16. Transitions, Revolutions, and Wars William Eckhardt


Excerpt

Pitirim Sorokin on the Altruization of Humanity

Barry V. Johnston:

"Sorokin saw before us a period of increased conflicts, revolutions, and wars. A major change in our values and understanding of the world was necessary to survive and progress. Accordingly, his research focused on the transition and he published: "A Neglected Factor of War" (1938), The Crisis of Our Age (1941), Man and Society in Calamity (1942), "The Causes and Factors of War" (1942), and "The Conditions and Prospects of a World Without War" (1944).

In The Crisis of Our Age, Sorokin asked what could be done about our situation.
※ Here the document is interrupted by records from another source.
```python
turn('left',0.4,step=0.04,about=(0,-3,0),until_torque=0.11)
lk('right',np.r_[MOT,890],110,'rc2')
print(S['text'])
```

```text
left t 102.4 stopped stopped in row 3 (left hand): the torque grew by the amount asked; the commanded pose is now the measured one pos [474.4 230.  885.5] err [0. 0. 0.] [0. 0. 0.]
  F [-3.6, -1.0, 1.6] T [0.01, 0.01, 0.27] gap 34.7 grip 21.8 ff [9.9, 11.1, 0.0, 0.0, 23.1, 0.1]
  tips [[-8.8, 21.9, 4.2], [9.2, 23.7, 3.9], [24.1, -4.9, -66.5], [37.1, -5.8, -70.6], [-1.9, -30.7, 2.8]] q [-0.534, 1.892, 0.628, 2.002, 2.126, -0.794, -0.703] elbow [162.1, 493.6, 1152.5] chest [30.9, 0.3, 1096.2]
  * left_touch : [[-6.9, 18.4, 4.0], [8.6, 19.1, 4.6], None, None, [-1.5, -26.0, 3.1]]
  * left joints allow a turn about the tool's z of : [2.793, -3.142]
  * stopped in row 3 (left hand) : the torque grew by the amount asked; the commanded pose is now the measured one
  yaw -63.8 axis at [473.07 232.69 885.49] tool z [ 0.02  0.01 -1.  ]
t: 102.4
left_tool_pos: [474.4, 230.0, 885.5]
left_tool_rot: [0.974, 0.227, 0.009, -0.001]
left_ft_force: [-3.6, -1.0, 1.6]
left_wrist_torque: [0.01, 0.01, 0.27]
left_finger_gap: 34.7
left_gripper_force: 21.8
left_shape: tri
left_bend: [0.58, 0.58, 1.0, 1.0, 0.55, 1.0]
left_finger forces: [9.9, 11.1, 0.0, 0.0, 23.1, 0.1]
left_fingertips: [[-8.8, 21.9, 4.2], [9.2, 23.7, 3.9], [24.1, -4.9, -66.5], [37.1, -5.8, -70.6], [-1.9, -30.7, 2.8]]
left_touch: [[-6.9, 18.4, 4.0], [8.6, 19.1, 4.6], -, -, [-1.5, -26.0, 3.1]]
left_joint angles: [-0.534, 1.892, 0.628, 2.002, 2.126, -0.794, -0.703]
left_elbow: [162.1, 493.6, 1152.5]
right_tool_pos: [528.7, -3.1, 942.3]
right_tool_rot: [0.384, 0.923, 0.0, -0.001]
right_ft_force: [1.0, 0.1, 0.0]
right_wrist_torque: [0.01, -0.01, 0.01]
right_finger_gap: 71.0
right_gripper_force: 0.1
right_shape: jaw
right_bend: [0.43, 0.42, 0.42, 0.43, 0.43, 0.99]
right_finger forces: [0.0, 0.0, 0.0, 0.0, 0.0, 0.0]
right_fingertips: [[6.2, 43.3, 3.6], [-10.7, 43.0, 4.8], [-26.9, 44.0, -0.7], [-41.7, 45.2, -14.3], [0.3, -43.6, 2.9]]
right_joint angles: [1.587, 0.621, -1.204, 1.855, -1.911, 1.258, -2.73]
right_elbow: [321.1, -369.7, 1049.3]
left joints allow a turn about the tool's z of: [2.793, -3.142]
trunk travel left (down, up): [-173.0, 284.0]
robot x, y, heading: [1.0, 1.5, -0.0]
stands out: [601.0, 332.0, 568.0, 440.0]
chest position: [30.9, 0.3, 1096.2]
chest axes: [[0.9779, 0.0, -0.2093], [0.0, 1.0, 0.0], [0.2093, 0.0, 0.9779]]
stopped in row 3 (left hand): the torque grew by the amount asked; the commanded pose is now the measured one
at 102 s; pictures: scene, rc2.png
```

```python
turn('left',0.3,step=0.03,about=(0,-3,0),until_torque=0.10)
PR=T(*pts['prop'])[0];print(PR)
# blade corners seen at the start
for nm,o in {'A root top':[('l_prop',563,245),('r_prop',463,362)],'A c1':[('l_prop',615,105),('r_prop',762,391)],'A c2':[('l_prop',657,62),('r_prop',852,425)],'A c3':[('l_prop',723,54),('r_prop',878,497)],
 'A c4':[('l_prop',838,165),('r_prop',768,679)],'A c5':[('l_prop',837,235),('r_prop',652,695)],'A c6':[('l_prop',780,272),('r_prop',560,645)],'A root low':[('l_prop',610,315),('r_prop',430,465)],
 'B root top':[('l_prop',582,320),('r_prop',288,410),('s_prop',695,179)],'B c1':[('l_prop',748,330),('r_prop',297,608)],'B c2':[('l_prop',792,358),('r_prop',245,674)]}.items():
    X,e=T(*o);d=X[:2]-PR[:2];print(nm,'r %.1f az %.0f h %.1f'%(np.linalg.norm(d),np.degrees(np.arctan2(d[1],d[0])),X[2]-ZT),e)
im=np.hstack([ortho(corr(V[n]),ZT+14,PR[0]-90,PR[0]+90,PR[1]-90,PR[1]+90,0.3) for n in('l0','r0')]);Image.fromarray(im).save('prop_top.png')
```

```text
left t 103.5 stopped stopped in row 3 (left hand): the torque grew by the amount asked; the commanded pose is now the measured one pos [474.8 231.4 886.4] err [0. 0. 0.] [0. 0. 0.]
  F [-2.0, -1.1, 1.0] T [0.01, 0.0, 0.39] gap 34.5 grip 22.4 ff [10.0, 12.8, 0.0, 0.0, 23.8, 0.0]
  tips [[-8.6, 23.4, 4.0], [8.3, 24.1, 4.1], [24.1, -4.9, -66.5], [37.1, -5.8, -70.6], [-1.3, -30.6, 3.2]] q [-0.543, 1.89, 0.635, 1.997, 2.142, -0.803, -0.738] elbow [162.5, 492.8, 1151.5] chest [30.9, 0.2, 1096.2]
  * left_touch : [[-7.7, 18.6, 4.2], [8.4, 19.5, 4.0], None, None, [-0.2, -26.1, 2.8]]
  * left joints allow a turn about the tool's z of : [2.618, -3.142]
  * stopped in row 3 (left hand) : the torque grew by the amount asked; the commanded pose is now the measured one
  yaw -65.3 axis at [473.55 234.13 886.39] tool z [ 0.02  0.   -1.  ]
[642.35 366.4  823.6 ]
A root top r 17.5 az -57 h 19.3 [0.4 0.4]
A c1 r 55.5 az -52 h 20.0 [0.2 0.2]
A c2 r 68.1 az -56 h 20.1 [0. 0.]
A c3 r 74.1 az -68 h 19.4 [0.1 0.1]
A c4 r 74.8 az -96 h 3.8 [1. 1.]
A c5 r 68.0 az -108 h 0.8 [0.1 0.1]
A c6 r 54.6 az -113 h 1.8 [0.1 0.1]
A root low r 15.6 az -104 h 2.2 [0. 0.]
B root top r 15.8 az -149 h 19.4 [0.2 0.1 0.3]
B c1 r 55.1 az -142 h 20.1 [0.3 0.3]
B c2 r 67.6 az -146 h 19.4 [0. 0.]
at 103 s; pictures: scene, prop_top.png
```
The remedy "demands a fundamental transformation of our system of values, and the profoundest modification of our conduct toward other men, cultural values and the world at large" (Sorokin 1941, 321). The new mentality must involve an Integral synthesis that fuses the truth of reason, faith, and science. A new Integral value system that treats truth, goodness, and beauty as integrated absolutes is essential for the new age (Sorokin 1941, 317). The Integral transformation of worldview and values is insufficient, however, unless it becomes part of human action, social relationships, and social organization. Sorokin was unsure how this might happen. He simply suggested replacing "the present compulsory and contractual relationships with purer and more godly familistic relationships" (Sorokin 1941, 320). While Crisis lacks a satisfying solution to current problems, Integralism becomes more developed as the strategy.

Sorokin continued to seek a solution in Man and Society in Calamity. This work explored the effects of hunger, disease, and war on mind, behavior, and social organization. Again, Sorokin had no satisfying remedies but found a promising direction (Sorokin 1942b, 296-307). To resolve our crisis we must develop an Integral culture.

To do this we must transform Integral knowledge and values into personal and collective action. The mechanism for such a transformation was altruism. Sorokin argued that all other solutions were inadequate:

- None of the prevalent prescriptions against international and civil wars can eliminate or notably decrease these conflicts. By these popular prescriptions I mean, first, elimination of wars and strife by political changes, especially by democratic political transformations. Tomorrow the whole world could become democratic, and yet wars and blood strife would not be eliminated because democracies happen to be no less belligerent and strife-infected than autocracies. The same goes for education in its present form as a panacea. Tomorrow all grown-up persons in the world could become Ph.D. 's, and yet this enormous progress in education would not eliminate wars and bloody conflicts. Since the tenth century, education has made enormous progress and yet the international wars, the bloody revolutions, and the grave forms of crimes have not decreased. On the contrary, in the most scientific and most educated twentieth century they have reached an unrivaled height and made this century the bloodiest among all the preceding twenty-five centuries of Graeco-Roman and European history. The same goes for religious changes ... if by religious revival and moral rearmament are meant only ideological and speech-reactional transformation. The same goes for Communist, Socialist, or Capitalist economic remedies, when these are not backed by increased altruization of persons and groups. Without a notable increase of unselfish, creative love (as ideally formulated in the Sermon on the Mount) in overt behavior, in overt interindividual and intergroup relationships, in social institutions and culture, there is no chance for a lasting peace and for interhuman harmony, internal or external (Sorokin 1942b, 271-73)."

The solution to the crisis is the altruization of humanity."